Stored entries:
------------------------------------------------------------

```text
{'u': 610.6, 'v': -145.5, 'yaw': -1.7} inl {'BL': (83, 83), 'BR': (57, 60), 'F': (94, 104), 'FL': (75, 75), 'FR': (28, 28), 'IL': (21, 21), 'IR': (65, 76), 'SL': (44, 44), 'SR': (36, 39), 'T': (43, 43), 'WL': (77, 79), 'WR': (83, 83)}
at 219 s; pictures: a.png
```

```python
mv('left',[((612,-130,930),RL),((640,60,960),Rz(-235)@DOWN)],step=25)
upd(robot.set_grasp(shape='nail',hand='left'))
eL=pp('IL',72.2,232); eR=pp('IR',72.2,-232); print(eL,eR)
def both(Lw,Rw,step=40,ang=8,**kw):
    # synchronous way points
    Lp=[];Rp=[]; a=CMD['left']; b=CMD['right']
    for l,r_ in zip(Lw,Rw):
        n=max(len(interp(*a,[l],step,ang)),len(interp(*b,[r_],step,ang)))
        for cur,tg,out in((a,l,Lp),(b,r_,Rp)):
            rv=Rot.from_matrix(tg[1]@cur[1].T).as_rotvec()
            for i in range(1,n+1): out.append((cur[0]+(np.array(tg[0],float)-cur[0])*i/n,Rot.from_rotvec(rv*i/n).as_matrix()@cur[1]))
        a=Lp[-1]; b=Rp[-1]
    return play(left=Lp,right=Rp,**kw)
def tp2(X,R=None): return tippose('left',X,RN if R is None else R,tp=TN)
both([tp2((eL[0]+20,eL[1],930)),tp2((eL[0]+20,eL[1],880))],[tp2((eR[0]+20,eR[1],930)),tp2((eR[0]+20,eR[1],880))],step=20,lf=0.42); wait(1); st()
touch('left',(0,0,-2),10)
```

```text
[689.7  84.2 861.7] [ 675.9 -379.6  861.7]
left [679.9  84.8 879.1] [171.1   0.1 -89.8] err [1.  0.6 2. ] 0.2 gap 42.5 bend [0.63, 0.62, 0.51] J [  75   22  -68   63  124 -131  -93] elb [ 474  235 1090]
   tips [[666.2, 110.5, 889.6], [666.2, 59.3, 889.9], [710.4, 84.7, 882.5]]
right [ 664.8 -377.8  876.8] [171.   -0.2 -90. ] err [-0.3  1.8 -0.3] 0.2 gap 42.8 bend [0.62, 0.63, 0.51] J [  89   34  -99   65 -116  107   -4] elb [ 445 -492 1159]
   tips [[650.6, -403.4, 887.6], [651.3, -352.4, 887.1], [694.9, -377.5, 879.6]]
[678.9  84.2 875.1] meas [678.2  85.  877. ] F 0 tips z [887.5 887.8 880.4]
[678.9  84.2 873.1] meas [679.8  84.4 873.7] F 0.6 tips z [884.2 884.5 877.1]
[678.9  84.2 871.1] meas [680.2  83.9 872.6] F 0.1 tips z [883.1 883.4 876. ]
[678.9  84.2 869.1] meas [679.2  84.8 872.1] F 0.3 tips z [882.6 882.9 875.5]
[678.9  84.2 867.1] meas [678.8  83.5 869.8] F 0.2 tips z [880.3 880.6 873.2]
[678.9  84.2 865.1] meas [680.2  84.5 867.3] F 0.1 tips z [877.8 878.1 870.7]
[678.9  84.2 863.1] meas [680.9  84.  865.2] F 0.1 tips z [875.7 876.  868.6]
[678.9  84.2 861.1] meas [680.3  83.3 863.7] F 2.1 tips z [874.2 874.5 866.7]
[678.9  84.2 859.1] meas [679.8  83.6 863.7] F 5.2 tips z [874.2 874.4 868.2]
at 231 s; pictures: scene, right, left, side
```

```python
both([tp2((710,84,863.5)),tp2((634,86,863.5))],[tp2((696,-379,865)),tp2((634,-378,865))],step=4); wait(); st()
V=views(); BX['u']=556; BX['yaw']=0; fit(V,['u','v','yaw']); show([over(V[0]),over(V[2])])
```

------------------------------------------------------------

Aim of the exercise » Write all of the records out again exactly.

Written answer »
```text
{'u': 610.6, 'v': -145.5, 'yaw': -1.7} inl {'BL': (83, 83), 'BR': (57, 60), 'F': (94, 104), 'FL': (75, 75), 'FR': (28, 28), 'IL': (21, 21), 'IR': (65, 76), 'SL': (44, 44), 'SR': (36, 39), 'T': (43, 43), 'WL': (77, 79), 'WR': (83, 83)}
at 219 s; pictures: a.png
```

```python
mv('left',[((612,-130,930),RL),((640,60,960),Rz(-235)@DOWN)],step=25)
upd(robot.set_grasp(shape='nail',hand='left'))
eL=pp('IL',72.2,232); eR=pp('IR',72.2,-232); print(eL,eR)
def both(Lw,Rw,step=40,ang=8,**kw):
    # synchronous way points
    Lp=[];Rp=[]; a=CMD['left']; b=CMD['right']
    for l,r_ in zip(Lw,Rw):
        n=max(len(interp(*a,[l],step,ang)),len(interp(*b,[r_],step,ang)))
        for cur,tg,out in((a,l,Lp),(b,r_,Rp)):
            rv=Rot.from_matrix(tg[1]@cur[1].T).as_rotvec()
            for i in range(1,n+1): out.append((cur[0]+(np.array(tg[0],float)-cur[0])*i/n,Rot.from_rotvec(rv*i/n).as_matrix()@cur[1]))
        a=Lp[-1]; b=Rp[-1]
    return play(left=Lp,right=Rp,**kw)
def tp2(X,R=None): return tippose('left',X,RN if R is None else R,tp=TN)
both([tp2((eL[0]+20,eL[1],930)),tp2((eL[0]+20,eL[1],880))],[tp2((eR[0]+20,eR[1],930)),tp2((eR[0]+20,eR[1],880))],step=20,lf=0.42); wait(1); st()
touch('left',(0,0,-2),10)
```

```text
[689.7  84.2 861.7] [ 675.9 -379.6  861.7]
left [679.9  84.8 879.1] [171.1   0.1 -89.8] err [1.  0.6 2. ] 0.2 gap 42.5 bend [0.63, 0.62, 0.51] J [  75   22  -68   63  124 -131  -93] elb [ 474  235 1090]
   tips [[666.2, 110.5, 889.6], [666.2, 59.3, 889.9], [710.4, 84.7, 882.5]]
right [ 664.8 -377.8  876.8] [171.   -0.2 -90. ] err [-0.3  1.8 -0.3] 0.2 gap 42.8 bend [0.62, 0.63, 0.51] J [  89   34  -99   65 -116  107   -4] elb [ 445 -492 1159]
   tips [[650.6, -403.4, 887.6], [651.3, -352.4, 887.1], [694.9, -377.5, 879.6]]
[678.9  84.2 875.1] meas [678.2  85.  877. ] F 0 tips z [887.5 887.8 880.4]
[678.9  84.2 873.1] meas [679.8  84.4 873.7] F 0.6 tips z [884.2 884.5 877.1]
[678.9  84.2 871.1] meas [680.2  83.9 872.6] F 0.1 tips z [883.1 883.4 876. ]
[678.9  84.2 869.1] meas [679.2  84.8 872.1] F 0.3 tips z [882.6 882.9 875.5]
[678.9  84.2 867.1] meas [678.8  83.5 869.8] F 0.2 tips z [880.3 880.6 873.2]
[678.9  84.2 865.1] meas [680.2  84.5 867.3] F 0.1 tips z [877.8 878.1 870.7]
[678.9  84.2 863.1] meas [680.9  84.  865.2] F 0.1 tips z [875.7 876.  868.6]
[678.9  84.2 861.1] meas [680.3  83.3 863.7] F 2.1 tips z [874.2 874.5 866.7]
[678.9  84.2 859.1] meas [679.8  83.6 863.7] F 5.2 tips z [874.2 874.4 868.2]
at 231 s; pictures: scene, right, left, side
```

```python
both([tp2((710,84,863.5)),tp2((634,86,863.5))],[tp2((696,-379,865)),tp2((634,-378,865))],step=4); wait(); st()
V=views(); BX['u']=556; BX['yaw']=0; fit(V,['u','v','yaw']); show([over(V[0]),over(V[2])])
```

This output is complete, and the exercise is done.